L’accusé Comitis ne tarda pas à rentrer accompagné de son fils. Tous deux feignirent une grande colère et reprochèrent avec violence à Calvet d’être venu soit pour avoir des relations coupables avec la femme Comitis, soit aussi pour la voler. Ils lui portèrent plusieurs coups, Comitis père avec une branche de houx, Comitis fils avec le manche d’une fourche. Puis, le père saisit cette fourche et fit mine d’en enfoncer les pointes dans le ventre de Calvet qui, voulant fuir, chercha des yeux une issue. Vainement, la porte était solidement fermée et, quant aux deux fenêtres, elles avaient été d’avance condamnées avec de longs clous. Calvet, épouvanté, supplia qu’on lui fît grâce. Alors Comitis père exigea que Calvet demandât pardon à genoux et Calvet obéit. Puis aussitôt, il dit au malheureux tout étourdi des coups reçus : « Je ne consentirai à t’épargner que si tu signes des billets pour une somme de 2.500 fr. »
Après un court essai de résistance, Calvet, terrifié des menaces de mort qui ne cessait pas, en passa par ce que voulaient ses agresseurs. Ceux-ci s’étaient munis d’avance de papier timbré. Comitis fils rédigea les billets et Calvet les signa.
Le lendemain, revenu de son effroi, Calvet s’empressa de porter plainte. Aussitôt les Comitis ont allégué pour leur défense qu’ils avaient voulu venger leur honneur, Calvet étant devenu l’amant de leur épouse et belle-mère. Mais tous les renseignements recueillis représentent au contraire Calvet comme d’une moralité exemplaire et rendent ces allégations invraisemblables. » [11]
Le journal Le Clairon ajoute que si les trois membres de la famille sont poursuivis seul le père sera condamné à six ans de réclusion. [12]
Quatre ans plus tard, c’est Nathalie Comitis ainsi que son frère André qui seront respectivement condamnés à 8 jours de prison et 50 francs d’amende pour « menace de mort » et 50 francs d’amande pour voies de fait, c’est-à-dire usage de la force physique. [13] Ils semblent tous deux être les cousins de J-F Comitis impliqué dans « l’affaire de Bonneguide ».Au recensement de 1891, la famille Séguret François est présentée comme « fermier » dans le hameau.

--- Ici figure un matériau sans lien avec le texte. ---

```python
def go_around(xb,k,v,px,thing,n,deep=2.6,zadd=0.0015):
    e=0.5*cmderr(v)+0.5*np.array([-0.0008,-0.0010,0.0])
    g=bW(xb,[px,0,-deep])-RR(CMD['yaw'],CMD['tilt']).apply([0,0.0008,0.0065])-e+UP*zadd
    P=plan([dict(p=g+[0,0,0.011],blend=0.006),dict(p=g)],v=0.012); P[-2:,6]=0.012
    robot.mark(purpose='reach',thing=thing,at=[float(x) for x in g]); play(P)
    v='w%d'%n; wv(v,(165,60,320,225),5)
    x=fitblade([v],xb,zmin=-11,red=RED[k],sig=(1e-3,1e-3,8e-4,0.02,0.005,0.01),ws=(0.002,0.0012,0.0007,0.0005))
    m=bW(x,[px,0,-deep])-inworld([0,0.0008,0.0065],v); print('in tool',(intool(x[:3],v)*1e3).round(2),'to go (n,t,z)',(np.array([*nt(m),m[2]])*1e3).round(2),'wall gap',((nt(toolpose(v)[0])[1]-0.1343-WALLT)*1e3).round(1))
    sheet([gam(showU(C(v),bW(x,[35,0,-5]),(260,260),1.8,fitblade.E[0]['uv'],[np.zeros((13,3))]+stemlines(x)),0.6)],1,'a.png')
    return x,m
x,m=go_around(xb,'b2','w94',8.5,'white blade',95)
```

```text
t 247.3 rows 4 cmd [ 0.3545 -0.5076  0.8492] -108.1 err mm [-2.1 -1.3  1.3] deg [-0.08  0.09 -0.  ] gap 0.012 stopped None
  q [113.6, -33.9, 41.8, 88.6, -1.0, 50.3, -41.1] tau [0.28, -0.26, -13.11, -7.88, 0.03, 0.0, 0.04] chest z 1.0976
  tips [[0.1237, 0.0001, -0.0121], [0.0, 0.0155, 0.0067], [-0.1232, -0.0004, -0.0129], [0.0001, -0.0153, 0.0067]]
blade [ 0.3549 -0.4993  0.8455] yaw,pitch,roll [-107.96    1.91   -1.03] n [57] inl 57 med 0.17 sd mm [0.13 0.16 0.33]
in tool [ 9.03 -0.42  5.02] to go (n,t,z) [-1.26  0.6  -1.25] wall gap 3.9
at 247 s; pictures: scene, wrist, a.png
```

Au recensement de 1896, la famille Merlhe et Soulié font leur apparition dans le hameau alors que les Séguret ne sont plus cités. [14]
Pour la famille Merlhe, il s’agit certainement d’une implantation par succession des Viguier. En effet, Marie-Julie Viguier épouse Auguste Merlhe le 10 février 1863 à Alrance [15].
François Soulié (de son vrai nom Bernard, Joseph, François Soulié) originaire de Paulhe Rouby d’Arvieu s’installera à Bonneguide après la célébration de son mariage avec Adrienne Girard le 13 octobre 1894 à Arvieu. La signature du contrat de mariage se réalisera d’ailleurs à Bonneguide le 26 septembre 1894 dans la maison de Madame veuve Galtier de Trémouilles dans laquelle résident Adrienne et sa mère Rosalie Girard originaires de Falgayrouse [16].
Il est intéressant de noter que Marianne Soulié (ayant épousée Jean-Antoine Viguier de Bonneguide en 1837) est la tante de François Soulié.